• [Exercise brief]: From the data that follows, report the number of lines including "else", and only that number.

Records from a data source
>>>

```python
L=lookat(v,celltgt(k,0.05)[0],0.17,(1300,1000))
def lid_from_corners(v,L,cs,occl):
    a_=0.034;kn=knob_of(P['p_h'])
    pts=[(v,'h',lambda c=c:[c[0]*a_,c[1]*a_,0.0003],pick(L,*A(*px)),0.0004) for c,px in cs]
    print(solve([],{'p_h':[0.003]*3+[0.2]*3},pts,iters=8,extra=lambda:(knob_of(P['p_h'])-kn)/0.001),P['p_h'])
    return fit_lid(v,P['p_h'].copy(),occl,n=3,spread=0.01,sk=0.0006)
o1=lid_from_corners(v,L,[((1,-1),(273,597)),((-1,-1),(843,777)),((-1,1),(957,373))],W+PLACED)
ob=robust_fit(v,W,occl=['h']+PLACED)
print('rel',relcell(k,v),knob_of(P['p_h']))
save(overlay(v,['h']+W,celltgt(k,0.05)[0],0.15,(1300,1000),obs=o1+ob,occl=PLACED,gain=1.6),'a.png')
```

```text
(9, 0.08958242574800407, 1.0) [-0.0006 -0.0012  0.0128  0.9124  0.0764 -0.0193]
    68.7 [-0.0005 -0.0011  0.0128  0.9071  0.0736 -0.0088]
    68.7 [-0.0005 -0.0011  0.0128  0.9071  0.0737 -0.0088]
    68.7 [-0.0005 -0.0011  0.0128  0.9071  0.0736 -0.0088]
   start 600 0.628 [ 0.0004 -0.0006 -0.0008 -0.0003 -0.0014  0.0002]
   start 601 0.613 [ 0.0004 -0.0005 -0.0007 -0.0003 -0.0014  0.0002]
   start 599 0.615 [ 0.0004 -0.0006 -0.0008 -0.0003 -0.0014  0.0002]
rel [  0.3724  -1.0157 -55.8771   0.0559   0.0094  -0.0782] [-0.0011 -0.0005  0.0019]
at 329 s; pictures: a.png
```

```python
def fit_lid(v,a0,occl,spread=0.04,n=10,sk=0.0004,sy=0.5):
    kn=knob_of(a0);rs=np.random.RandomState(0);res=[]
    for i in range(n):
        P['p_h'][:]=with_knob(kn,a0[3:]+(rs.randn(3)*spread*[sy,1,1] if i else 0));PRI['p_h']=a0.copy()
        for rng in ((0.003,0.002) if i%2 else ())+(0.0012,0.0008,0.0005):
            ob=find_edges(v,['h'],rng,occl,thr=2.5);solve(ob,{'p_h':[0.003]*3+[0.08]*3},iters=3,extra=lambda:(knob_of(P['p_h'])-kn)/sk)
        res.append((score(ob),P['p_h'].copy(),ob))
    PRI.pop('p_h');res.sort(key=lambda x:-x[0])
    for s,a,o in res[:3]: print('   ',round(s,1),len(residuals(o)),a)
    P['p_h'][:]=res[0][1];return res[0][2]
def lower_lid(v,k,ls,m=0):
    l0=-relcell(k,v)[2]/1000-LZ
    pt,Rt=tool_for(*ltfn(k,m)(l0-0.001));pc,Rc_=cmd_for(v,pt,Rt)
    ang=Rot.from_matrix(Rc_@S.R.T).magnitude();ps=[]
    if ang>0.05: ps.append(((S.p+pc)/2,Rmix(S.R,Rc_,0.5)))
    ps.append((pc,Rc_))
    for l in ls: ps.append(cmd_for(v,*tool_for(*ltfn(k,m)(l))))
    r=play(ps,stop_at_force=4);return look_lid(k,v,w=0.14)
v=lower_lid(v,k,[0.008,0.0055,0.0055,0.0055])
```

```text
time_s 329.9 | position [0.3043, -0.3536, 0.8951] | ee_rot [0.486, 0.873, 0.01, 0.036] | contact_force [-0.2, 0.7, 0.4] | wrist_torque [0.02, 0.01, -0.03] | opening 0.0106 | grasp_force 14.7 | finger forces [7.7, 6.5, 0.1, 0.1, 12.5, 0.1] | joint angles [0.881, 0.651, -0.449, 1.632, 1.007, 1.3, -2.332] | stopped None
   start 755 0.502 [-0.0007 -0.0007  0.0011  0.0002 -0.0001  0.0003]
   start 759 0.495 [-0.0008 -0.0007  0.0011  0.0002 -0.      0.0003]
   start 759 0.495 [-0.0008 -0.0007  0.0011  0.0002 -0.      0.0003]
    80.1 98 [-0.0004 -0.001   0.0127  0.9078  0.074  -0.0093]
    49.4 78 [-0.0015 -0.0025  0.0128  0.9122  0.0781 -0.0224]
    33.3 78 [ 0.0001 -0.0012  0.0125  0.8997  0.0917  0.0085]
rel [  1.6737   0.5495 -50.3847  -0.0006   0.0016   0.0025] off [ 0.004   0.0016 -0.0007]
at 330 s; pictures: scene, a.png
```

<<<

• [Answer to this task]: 2